Fest steht, dass Vereine nach Corona-Infektionen mit einer Wettbewerbsverzerrung zu kämpfen haben, die schlicht in Kauf genommen werden muss. Auch wenn Trainer Andreas Thomas vom FC Pipinsried sich schon gefragt hat, ob es wirklich nötig sei, dass seine Mannschaft an einem Dienstagabend in Aschaffenburg spielen musste - dort kam es dann auch noch zu einem vorübergehenden Flutlichtausfall. Nach der 1:2-Niederlage Pipinsrieds war Thomas gegen halb drei wieder daheim im Bett. Pipinsried hatte vier Corona-Fälle im Kader zu beklagen und zudem ein Spiel abgesagt, weil bei Gegner 1860 Rosenheim ein Fall aufgetreten war. Allein der administrative Aufwand im Nachgang sei enorm. "Wir hatten es zum Beispiel mit vier verschiedenen Gesundheitsämtern zu tun" - je nachdem, wo die Spieler wohnten, sind eben auch andere Behörden zuständig, erklärt Thomas.

Ein wichtiger Grund für die fehlende Planungssicherheit sei natürlich die Krankheit selbst: So wenig man vorhersagen könne, wie stark der Krankheitsverlauf bei einem Menschen ist, so wenig könne man vorhersehen, wann ein Spieler wieder im Kader stehen kann. "Dass es auch so richtig fitte Sportler niederbügelt, das ist schon krass", findet Andreas Thomas. Manche würden nach der Genesung nach zwei Runden Aufwärmen schon sagen: "Du, ich merk's schon vom Schnaufen her."

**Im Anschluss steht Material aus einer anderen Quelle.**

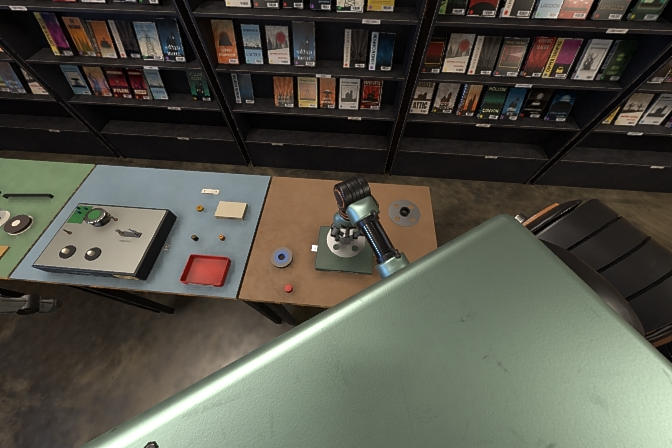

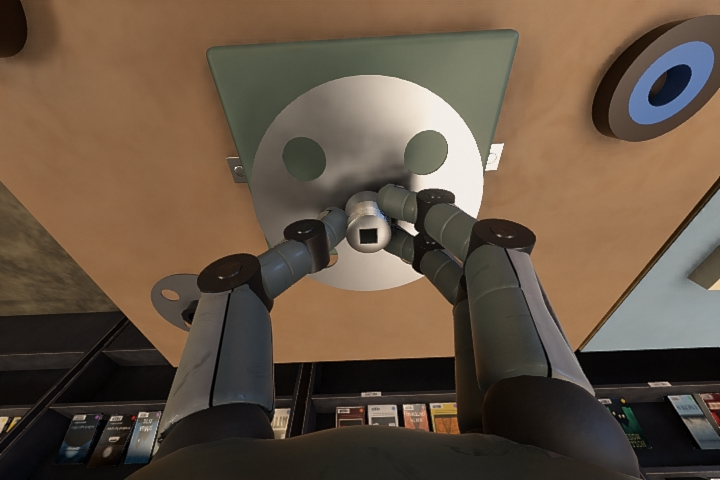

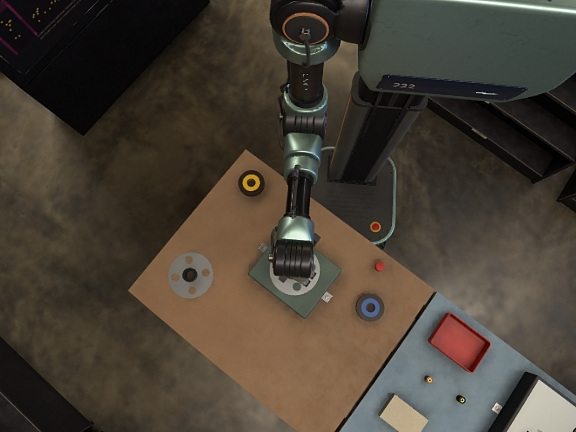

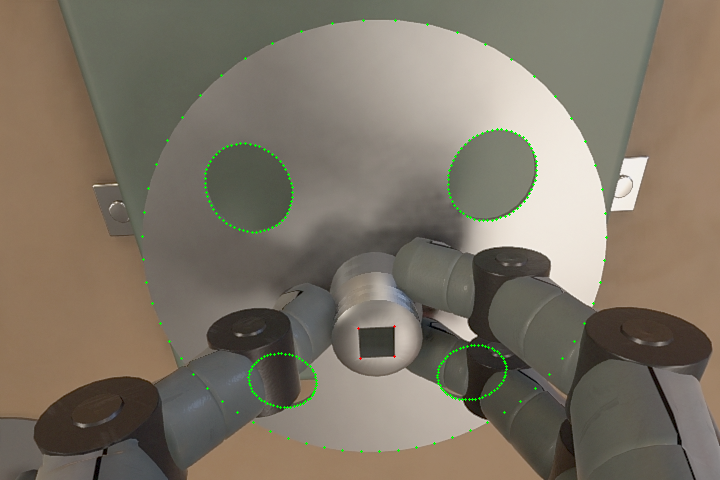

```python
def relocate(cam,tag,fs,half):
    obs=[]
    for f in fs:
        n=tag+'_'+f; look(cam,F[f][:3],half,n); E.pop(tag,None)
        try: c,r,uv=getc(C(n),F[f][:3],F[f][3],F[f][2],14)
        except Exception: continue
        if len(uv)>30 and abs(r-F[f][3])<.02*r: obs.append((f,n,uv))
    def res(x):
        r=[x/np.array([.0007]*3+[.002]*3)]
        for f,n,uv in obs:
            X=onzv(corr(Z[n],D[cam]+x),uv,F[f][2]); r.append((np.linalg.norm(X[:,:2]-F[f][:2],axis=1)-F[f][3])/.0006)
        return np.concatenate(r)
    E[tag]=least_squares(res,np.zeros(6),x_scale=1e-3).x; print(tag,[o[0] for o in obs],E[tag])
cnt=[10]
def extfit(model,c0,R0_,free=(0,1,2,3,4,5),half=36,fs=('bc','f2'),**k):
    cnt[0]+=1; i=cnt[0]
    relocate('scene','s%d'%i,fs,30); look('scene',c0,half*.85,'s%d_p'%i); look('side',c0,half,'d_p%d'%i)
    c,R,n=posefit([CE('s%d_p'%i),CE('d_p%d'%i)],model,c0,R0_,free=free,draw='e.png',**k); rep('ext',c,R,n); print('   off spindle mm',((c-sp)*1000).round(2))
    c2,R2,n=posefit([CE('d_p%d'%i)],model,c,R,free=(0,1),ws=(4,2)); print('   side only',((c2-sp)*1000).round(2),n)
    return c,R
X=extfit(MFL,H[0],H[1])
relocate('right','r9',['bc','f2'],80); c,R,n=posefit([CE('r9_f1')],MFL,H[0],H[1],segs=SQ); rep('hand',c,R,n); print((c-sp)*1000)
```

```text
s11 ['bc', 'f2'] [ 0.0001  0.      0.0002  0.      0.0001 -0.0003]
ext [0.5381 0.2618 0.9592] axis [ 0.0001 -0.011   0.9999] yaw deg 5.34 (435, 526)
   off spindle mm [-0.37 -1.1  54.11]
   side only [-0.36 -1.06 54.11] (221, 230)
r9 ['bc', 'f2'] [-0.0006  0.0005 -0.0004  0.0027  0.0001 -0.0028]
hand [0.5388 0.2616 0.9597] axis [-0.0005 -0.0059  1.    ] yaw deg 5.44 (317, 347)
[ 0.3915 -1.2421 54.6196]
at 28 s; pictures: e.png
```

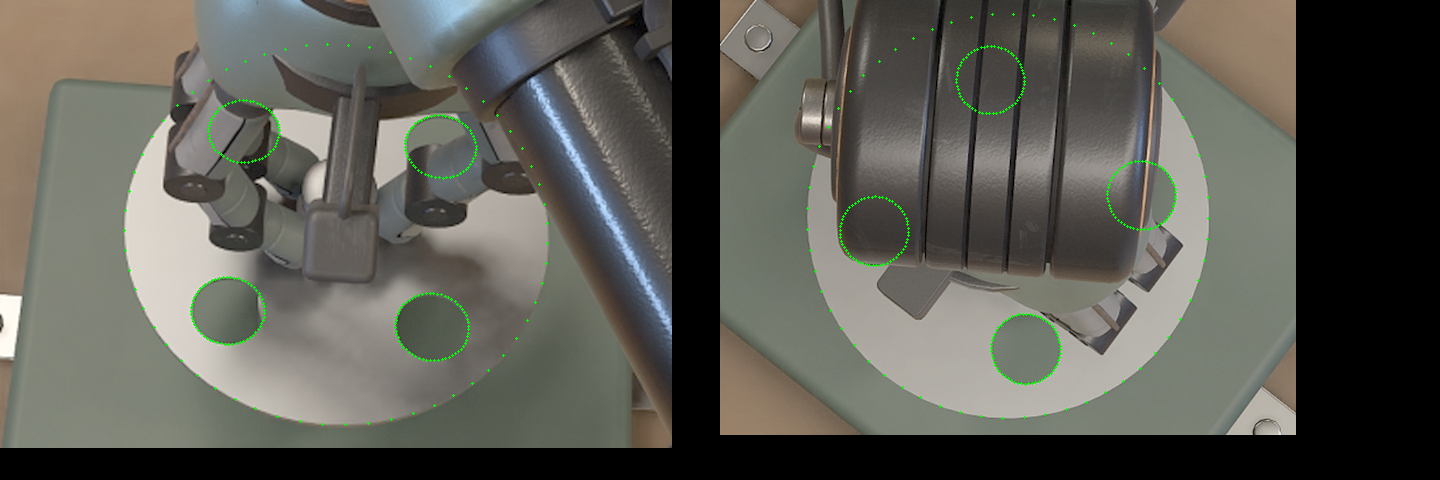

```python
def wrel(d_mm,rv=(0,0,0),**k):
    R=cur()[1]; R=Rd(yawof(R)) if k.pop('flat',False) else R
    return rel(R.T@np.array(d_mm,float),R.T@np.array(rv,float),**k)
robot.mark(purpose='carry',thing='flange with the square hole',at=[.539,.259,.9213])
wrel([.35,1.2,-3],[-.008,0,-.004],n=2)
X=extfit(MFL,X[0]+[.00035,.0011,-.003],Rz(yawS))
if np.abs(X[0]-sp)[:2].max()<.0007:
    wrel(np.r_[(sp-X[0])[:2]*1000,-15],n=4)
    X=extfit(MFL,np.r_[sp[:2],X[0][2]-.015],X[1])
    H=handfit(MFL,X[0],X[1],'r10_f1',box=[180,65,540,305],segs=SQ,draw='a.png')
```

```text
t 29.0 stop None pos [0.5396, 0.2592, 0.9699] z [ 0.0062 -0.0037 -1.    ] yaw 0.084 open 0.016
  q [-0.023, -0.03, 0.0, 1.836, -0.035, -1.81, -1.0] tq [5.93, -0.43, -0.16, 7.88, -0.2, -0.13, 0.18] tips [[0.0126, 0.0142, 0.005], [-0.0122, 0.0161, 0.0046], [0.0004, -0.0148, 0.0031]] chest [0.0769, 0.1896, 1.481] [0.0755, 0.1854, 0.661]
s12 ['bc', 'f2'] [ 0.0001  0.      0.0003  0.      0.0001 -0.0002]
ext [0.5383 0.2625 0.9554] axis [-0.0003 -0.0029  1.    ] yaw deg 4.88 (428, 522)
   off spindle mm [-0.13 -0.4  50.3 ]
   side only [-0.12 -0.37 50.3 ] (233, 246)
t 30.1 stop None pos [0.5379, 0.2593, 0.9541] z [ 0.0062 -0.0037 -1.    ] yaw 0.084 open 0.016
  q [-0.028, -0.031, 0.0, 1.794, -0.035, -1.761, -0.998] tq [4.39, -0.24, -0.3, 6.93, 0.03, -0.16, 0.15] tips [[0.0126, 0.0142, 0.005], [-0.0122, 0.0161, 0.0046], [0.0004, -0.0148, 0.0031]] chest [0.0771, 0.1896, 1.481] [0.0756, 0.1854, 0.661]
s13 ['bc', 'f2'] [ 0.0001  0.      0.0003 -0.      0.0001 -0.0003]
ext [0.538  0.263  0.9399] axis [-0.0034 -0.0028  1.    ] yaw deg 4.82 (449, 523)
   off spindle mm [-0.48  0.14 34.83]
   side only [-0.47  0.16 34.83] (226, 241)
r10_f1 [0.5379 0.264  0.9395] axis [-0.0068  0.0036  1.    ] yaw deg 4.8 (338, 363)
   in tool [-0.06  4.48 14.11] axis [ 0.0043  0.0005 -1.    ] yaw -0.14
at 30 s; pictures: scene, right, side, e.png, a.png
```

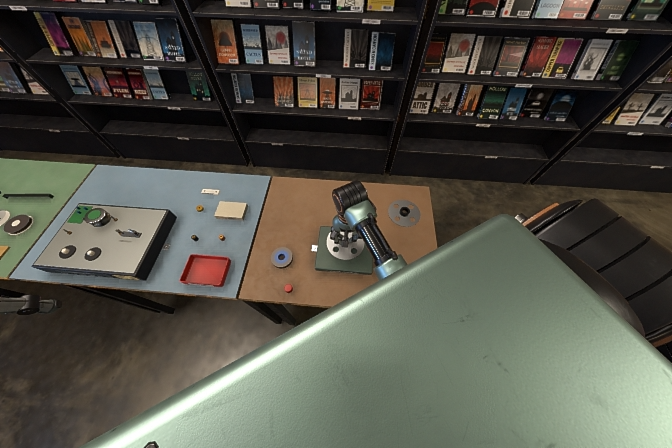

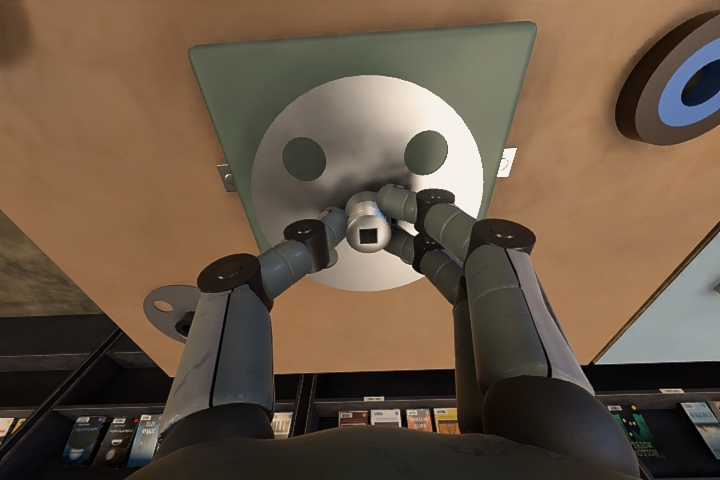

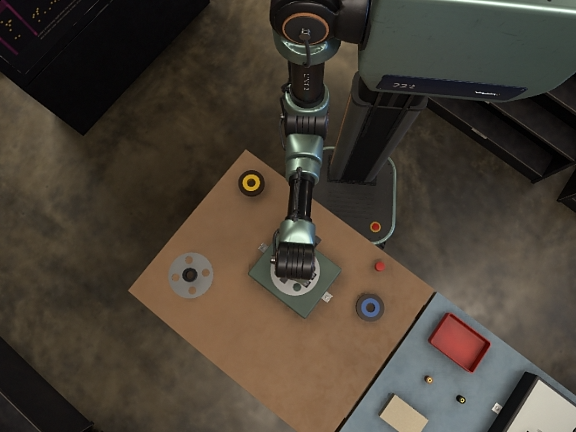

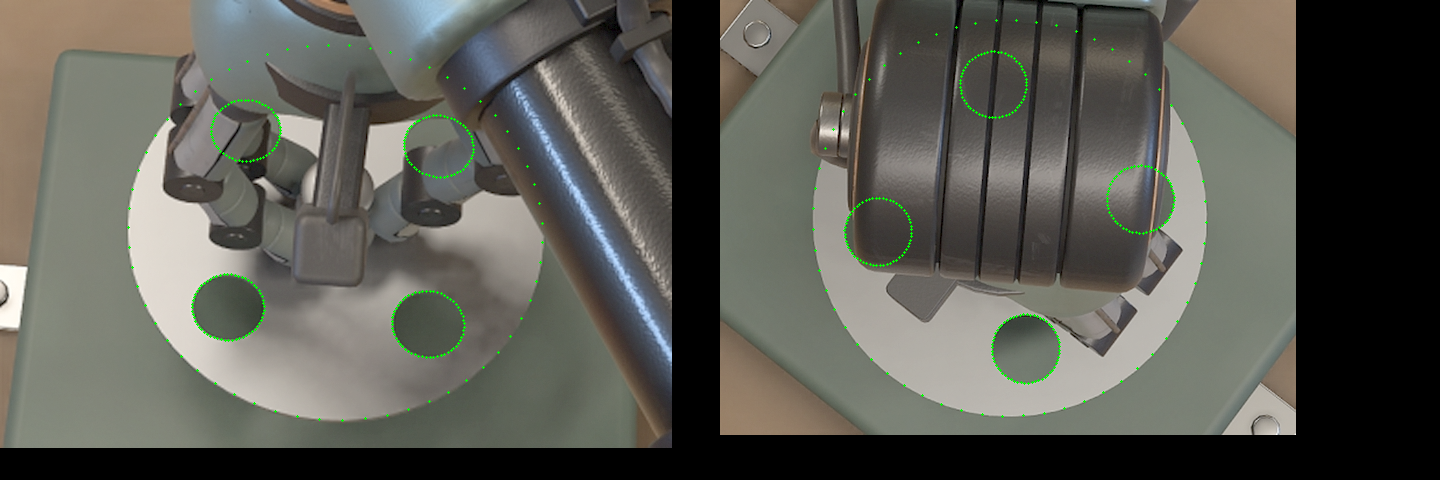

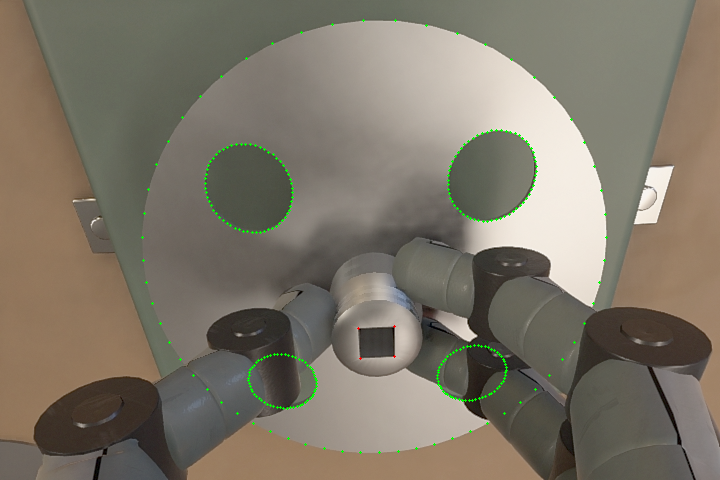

Im Gegensatz zum Profifußball gibt es noch einen weiteren Faktor, der die Problematik verkompliziert: Es fehlt ein einheitliches Hygienekonzept. Die Entscheidungshoheit liegt stets bei der zuständigen Gesundheitsbehörde. In Burghausen wurde zuletzt das Heimspiel gegen den VfB Eichstätt um drei Stunden verschoben, um Testergebnisse abwarten zu können. In einem anderen Ort wäre dieses Spiel vielleicht gleich abgesagt worden. Der Regionalliga Bayern stehen ungewisse Zeiten bevor.